1Facultad de Ingeniería y Ciencias Aplicadas, Universidad de los Andes, Av. San Carlos de Apoquindo 2200, Las Condes, Santiago, Chile
2Departamento de Ingeniería Eléctrica, Universidad de Chile, Av. Tupper 2007, Santiago, Chile

Received 27 April 2012; Revised 13 July 2012; Accepted 25 July 2012

Academic Editor: J. Rodellar

Copyright © 2012 R. García-Rodríguez and G. Díaz-Rodríguez. This is an open access article distributed under the Creative Commons Attribution License, which permits unrestricted use, distribution, and reproduction in any medium, provided the original work is properly cited.
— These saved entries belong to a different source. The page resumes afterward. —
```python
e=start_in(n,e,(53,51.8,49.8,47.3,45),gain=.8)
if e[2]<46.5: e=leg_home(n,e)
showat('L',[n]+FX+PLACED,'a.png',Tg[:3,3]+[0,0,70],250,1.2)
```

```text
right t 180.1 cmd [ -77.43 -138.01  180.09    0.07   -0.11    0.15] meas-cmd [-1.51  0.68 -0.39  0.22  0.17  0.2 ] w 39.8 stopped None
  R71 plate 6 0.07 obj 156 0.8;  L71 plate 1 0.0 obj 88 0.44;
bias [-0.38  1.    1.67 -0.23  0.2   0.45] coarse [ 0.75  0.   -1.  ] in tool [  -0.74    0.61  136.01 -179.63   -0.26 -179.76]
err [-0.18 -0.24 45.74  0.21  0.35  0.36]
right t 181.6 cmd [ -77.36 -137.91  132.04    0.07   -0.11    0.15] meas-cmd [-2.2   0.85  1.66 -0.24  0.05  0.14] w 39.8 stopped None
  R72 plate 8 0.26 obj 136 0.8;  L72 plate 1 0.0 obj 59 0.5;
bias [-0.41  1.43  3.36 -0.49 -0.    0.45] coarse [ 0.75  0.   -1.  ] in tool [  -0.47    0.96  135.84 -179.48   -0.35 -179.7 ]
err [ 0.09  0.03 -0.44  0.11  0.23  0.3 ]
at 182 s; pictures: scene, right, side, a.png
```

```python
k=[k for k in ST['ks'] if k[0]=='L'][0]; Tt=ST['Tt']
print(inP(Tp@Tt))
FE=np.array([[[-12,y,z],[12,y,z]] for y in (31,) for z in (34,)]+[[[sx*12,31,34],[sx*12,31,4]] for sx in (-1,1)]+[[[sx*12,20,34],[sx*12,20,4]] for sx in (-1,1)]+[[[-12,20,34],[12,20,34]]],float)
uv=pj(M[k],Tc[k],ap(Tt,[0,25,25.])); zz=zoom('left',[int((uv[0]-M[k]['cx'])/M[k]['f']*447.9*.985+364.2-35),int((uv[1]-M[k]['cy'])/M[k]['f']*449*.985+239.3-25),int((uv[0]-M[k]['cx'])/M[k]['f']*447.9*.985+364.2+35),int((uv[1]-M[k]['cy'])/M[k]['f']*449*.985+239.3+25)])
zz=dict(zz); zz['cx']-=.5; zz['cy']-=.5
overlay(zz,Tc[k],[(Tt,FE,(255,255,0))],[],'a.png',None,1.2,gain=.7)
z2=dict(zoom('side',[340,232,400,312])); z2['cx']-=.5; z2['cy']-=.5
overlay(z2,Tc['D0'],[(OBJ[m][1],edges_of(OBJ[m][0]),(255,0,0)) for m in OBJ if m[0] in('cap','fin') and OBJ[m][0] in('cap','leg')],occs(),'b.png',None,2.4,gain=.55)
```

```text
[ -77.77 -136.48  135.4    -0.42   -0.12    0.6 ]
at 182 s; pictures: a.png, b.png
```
The study on the human grip has inspired to the robotics over the past decades, which has resulted in performance improvements of robotic hands. However, current robotic hands do not have the enough dexterity to execute complex tasks. Recognizing this fact, the soft fingertips with hemispherical shape and deformation models have renewed attention of roboticists. A high-friction contact to prevent slipping and the rolling contribution between the object and fingers are some characteristics of the soft fingertips which are useful to improve the grasping stability. In this paper, the parallel distributed deformation model is used to present the dynamical model of the soft tip fingers with n-degrees of freedom. Based on the joint angular positions of the fingers, a control scheme that fuses a stable grasping and the object manipulation into a unique control signal is proposed. The force-closure conditions are defined to guarantee a stable grasping and the boundedness of the closed-loop signals is proved. Furthermore, the convergence of the contact force to its desired value is guaranteed, without any information about the radius of the fingertip. Simulation results are provided to visualize the stable grasping and the object manipulation, avoiding the gravity effect.